Der innenpolitische Sprecher der CDU-Landtagsfraktion, Holger Bellino, sieht in der Novellierung eine "sinnvolle Weiterentwicklung eines der modernsten Polizeigesetze Deutschlands" und einen "wichtigen Baustein für Hessens Sicherheitsarchitektur". Insbesondere die Einführung der Quellen-TKÜ und die Neuregelung der Automatischen Kennzeichenlesesysteme seien Kernanliegen der CDU gewesen. Dadurch könne es gelingen, "frühzeitig von geplanten Terroranschlägen oder anderen schwerwiegenden Straftaten zu erfahren und diese zu verhindern". Bellinos FDP-Kollege Wolfgang Greilich wertete das Vorhaben als "liberalstes Polizeigesetz" in der hessischen Geschichte. Die Bürgerrechte würden gestärkt, die Handlungsfähigkeit der Polizei "nachhaltig verbessert".

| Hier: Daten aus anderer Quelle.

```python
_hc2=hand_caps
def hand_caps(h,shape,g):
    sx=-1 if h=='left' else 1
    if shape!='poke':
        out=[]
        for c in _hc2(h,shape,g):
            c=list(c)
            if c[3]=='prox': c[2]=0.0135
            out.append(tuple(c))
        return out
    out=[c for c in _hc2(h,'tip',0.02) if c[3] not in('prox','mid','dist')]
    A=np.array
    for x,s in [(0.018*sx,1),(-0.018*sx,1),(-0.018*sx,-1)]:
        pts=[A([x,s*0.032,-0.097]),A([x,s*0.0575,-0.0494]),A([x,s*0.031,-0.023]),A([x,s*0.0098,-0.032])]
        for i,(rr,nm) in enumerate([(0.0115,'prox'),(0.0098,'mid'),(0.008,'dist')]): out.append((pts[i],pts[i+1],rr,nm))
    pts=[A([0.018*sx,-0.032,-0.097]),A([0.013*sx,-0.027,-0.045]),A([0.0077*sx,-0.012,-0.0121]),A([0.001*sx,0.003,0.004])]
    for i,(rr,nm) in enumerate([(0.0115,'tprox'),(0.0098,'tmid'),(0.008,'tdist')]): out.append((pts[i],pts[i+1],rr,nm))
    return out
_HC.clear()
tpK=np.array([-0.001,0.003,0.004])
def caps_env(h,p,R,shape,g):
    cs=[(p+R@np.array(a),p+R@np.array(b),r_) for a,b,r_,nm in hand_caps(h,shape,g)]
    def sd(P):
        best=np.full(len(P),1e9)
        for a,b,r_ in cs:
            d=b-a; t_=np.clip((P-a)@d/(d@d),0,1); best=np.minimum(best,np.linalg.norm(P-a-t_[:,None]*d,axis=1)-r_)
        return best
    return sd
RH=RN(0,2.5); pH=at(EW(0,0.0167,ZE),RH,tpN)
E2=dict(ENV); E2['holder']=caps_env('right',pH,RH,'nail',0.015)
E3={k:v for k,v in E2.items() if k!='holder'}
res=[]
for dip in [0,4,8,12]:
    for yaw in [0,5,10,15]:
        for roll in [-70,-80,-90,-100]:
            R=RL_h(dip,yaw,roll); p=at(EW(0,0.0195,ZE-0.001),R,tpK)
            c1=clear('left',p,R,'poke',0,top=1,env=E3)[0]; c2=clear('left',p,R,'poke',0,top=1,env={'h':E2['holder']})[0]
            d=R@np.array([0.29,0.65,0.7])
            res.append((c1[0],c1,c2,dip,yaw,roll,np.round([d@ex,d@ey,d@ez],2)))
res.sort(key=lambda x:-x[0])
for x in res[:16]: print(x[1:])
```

Die Opposition lehnte die Novellierung geschlossen ab. Die SPD-Innenexpertin Nancy Faeser brachte erhebliche Zweifel vor, ob der Entwurf mit dem Grundgesetz vereinbar sei. Ihre Fraktion behalte sich daher eine Verfassungsbeschwerde vor. Beim wieder eingeführten Kfz-Scanning stünden Aufwand und Erkenntniswert in keinem Verhältnis. Der innenpolitische Sprecher der Grünen, Jürgen Frömmrich, monierte, dass die Initiative "das Recht auf informationelle Selbstbestimmung, das allgemeine Persönlichkeitsrecht, die Unverletzlichkeit der Wohnung und das Brief-, Post- und Fernmeldegeheimnis" einschränke. Auch er hält "eine Vielzahl der vorgeschlagenen Regelungen nicht mit dem Grundgesetz" für vereinbar. Gemeinsam mit Hermann Schaus von den Linken beklagte Frömmrich einen weiteren Schritt des Landes in Richtung Überwachungsstaat. (anw)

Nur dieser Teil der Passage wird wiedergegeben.